WASHINGTON (CN) — The Senate unanimously passed legislation Thursday to suspend normal trade relations with Russia and codify a ban on the import of Russian oil in response to the brutality of the Kremlin’s continuing siege against Ukraine.

Ahead of the vote this morning, lawmakers spent weeks negotiating how to sanction Russia for its invasion of Ukraine and slaughter of its civilians.

The Suspending Normal Trade Relations with Russia and Belarus Act ends America’s trade agreements with those nations, paving the way for the U.S. to raise tariffs on their imports in the hopes that the people of Russia and Belarus blame their government’s policies for any ensuing economic hardship.

Until now, permanent normal trade relations with Russia and Belarus, a close ally of Moscow even amid Russia's attack on Ukraine, has barred the U.S. from making the price of imports from either nation different than the cost of imports from any other country in the World Trade Organization. Thursday's Senate vote follows an earlier vote in the House and urging last month from President Joe Biden.

"No nation whose military is committing war crimes deserves free trade status with the United States. No vile thug like Putin deserves to stand as an equal with the leaders of the free world. He is a menace and a pariah who has ensured that his place in history will be one of everlasting shame," Senate Majority Leader Chuck Schumer, a Democrat from New York, said on the Senate floor Thursday morning.

Last month, as evidence grows of mass civilian casualties in Ukraine, the Biden administration formally accused Russia of committing war crimes.

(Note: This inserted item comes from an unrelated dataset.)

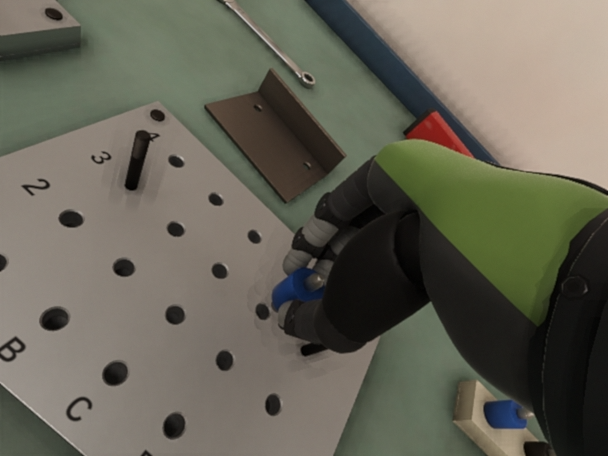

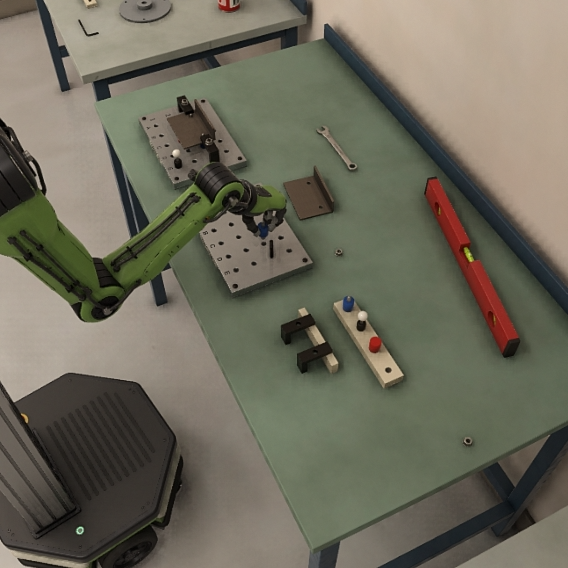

"Hundreds of civilians murdered and killed. Dozens of bodies, men, women, children, the elderly, the defenseless, people with hands tied behind their backs, dead in the streets," Schumer said on the Senate floor. "And why were these people killed? Simply because they were Ukrainians."

The trade relations legislation also reauthorizes sanctions under the Magnitsky Human Rights Accountability Act, existing law that lays out guidelines for levying international sanctions in the wake of human rights violations or acts of corruption.

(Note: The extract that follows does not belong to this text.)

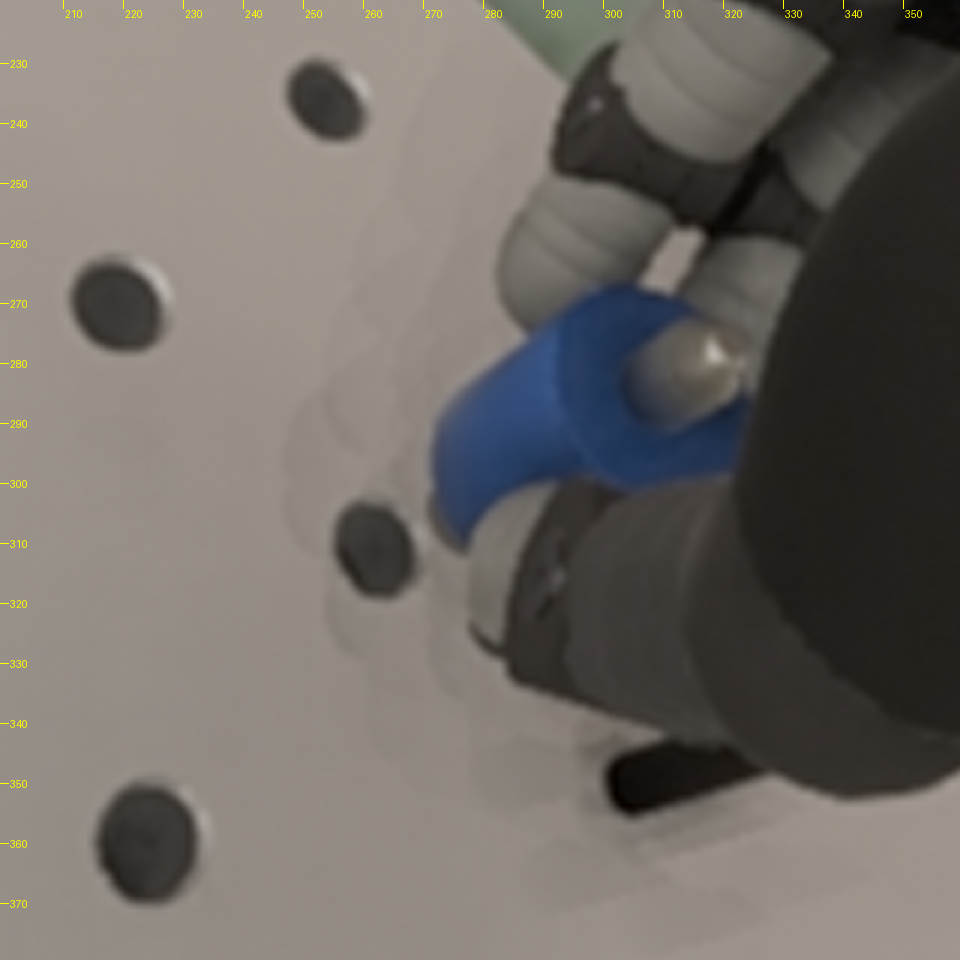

As compared with the legislation passed by the House, the Senate trade bill includes different language defining human rights violations when it comes to the Magnitsky Act. The lower chamber must now consider and vote on the version passed by the Senate to make it into law.

On Thursday, the Senate also passed a bill to ban the import of Russian oil, legislation that further codified sanctions on Russian energy imports levied by the White House last month.

Although Russian oil makes up only a small fraction of the U.S. oil supply, it's a key revenue source for Russia, the world’s largest exporter of natural gas and second-largest exporter of oil. European nations are considering their own embargos on the importation of Russian oil, but such a move would come at a heftier cost for regions such as the European Union that rely heavily on Russian energy, particularly when the world is already grappling with high oil and gas prices.